Surat pemberitahuan pengawasan air tanah juga sudah dikirimkan ke 137 titik objek pajak. Pekan depan tinjauan ke lapangan untuk melihat berapa angka pemanfaatan air tanah akan dimulai. Dari 137 lokasi, yang mendominasi adalah perkantoran, dan restoran.
"Untuk tahap ini hotel belum masuk pemantauan tahap pertama yang cuma sampai Maret 2019. Nanti hotel akan masuk dalam tahapan berikutnya," kata Yuspin.
Hotel tidak masuk dalam pemantauan prioritas tahap pertama karena hotel diwajibkan membuat sumur resapan sebagai cadangan. Jika tidak ada air perpipaan, mereka akan menarik pipa dan air tanah hanya dijadikan cadangan. Hotel tidak akan mendapatkan izin jika tidak membangun sumur resapan.
Berbeda dengan kantor dan restoran yang perizinannya tidak akan terhambat tanpa pembangunan sumur resapan.
"Sebagian restoran dan kantor yang masuk dalam 137 titik pemantauan itu belum terdaftar sebagai objek pajak air tanah," kata Yuspin.
Yuspin menjelaskan, target penerimaan pajak air tanah tahun ini memang cukup tinggi yaitu senilai Rp 78 miliar. Tahun lalu, targetnya hanya Rp 74 miliar dan tidak tercapai. Karena tahun ini ditambah, upaya yang dilakukan tim pengawasan terpadu harus lebih maksimal.

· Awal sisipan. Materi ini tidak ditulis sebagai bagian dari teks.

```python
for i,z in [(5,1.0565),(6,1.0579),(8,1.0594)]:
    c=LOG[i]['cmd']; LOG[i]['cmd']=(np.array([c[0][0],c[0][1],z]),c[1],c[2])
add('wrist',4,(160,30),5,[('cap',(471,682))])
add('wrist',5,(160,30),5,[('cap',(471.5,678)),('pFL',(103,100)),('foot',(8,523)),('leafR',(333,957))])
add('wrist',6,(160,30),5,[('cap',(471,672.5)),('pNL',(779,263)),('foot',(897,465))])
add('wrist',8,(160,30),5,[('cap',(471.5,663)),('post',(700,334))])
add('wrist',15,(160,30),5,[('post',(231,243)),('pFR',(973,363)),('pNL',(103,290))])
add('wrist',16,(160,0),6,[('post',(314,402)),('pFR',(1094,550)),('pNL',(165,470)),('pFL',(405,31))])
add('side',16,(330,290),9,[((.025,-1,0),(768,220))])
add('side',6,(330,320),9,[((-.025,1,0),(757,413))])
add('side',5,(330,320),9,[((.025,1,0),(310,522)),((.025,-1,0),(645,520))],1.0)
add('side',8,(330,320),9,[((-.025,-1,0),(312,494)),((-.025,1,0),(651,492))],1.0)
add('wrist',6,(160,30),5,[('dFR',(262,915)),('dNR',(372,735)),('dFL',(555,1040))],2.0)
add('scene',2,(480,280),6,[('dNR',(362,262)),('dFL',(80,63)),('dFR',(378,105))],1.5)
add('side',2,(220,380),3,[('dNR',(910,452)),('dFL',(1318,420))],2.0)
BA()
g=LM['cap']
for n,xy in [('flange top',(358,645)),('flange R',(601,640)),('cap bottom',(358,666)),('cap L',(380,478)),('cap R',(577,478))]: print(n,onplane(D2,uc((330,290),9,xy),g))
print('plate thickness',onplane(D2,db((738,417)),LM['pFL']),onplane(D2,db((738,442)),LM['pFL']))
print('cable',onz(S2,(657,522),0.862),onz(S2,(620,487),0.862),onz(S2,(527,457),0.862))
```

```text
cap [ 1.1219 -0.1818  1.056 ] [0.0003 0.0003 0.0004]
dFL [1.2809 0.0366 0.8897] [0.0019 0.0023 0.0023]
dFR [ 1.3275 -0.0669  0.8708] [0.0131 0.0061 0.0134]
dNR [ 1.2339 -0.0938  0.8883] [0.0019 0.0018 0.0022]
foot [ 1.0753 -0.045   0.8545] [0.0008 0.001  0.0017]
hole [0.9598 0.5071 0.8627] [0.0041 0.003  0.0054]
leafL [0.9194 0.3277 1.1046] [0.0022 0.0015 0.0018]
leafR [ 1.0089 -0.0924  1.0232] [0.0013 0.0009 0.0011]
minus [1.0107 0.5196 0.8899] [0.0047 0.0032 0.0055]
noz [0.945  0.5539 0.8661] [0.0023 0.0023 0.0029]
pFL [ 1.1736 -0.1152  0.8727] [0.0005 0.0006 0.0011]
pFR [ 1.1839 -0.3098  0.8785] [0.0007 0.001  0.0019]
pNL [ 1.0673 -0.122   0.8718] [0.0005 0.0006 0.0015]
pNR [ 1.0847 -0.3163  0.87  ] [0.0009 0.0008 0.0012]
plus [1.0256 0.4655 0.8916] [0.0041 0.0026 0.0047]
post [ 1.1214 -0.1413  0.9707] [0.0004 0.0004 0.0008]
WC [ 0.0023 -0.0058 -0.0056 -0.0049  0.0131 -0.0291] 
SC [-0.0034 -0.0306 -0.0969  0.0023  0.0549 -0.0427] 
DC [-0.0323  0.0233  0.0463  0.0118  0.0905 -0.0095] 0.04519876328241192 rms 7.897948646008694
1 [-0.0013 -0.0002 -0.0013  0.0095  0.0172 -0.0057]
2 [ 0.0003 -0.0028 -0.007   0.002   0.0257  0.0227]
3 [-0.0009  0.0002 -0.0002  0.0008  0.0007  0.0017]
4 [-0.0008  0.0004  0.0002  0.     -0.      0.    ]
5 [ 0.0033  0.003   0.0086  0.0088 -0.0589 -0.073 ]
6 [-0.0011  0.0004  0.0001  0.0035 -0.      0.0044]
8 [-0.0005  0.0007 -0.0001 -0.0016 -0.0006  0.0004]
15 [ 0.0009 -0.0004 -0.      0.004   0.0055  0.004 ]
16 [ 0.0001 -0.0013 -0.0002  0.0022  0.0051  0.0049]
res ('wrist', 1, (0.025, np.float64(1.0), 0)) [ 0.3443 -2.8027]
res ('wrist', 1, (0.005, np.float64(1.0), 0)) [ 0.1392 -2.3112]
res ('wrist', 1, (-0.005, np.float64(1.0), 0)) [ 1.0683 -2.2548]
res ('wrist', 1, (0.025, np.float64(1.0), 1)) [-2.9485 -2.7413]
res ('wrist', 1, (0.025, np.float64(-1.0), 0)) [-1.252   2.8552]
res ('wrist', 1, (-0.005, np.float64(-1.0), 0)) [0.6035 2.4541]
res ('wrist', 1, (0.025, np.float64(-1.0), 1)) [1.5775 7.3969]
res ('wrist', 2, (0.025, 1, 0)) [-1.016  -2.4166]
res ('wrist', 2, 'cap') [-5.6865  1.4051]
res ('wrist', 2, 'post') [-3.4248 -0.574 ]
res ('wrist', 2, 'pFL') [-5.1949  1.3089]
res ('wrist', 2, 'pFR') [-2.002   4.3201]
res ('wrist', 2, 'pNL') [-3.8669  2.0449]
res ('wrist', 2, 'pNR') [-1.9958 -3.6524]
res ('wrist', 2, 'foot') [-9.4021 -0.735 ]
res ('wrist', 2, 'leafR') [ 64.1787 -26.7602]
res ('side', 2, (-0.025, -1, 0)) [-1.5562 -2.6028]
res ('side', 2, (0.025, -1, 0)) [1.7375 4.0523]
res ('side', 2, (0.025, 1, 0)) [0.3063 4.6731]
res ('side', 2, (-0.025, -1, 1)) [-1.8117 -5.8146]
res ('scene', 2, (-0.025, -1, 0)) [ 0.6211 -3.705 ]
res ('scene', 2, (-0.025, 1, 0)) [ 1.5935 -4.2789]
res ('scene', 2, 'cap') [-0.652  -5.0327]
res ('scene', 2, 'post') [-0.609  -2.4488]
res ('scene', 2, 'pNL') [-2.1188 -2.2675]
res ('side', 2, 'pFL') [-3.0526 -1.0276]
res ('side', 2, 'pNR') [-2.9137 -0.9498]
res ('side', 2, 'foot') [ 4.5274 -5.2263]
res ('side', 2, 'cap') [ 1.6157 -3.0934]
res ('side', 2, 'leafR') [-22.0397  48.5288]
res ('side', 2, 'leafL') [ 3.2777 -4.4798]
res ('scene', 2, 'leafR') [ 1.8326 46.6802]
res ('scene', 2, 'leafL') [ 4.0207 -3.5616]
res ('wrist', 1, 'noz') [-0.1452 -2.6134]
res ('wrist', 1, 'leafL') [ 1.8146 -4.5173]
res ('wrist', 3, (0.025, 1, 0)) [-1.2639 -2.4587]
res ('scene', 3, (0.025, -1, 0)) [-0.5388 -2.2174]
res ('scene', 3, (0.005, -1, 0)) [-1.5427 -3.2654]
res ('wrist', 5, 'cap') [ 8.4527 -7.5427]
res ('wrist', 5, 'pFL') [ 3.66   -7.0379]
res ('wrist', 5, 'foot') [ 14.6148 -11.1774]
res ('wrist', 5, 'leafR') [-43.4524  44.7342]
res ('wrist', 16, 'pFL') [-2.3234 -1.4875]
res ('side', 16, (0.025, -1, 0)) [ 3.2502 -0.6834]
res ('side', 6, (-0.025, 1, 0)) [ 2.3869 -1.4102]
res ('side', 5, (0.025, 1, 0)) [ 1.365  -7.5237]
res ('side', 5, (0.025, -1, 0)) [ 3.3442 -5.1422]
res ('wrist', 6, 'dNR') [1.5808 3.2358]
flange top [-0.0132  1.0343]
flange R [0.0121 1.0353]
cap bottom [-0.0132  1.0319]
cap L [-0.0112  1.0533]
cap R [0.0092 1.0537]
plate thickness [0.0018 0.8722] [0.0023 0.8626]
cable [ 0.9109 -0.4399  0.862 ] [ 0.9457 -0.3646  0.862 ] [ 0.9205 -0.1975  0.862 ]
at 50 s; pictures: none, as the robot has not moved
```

Salah satu upaya itu adalah dengan memanggil objek pajak yang telah menjadi wajib pajak ke Suban Penerimaan Pajak dan Retribusi Daerah. Wajib pajak akan diwawancarai terkait penggunaan air tanah. Pengakuan wajib pajak akan dicocokkan dengan tagihan air perpipaan sehingga bisa melihat secara riil penggunaan air tanah.
"Evaluasi akan dilakukan selama tiga bulan. Setelah itu kami akan mendata lagi ke lapangan," kata Yuspin.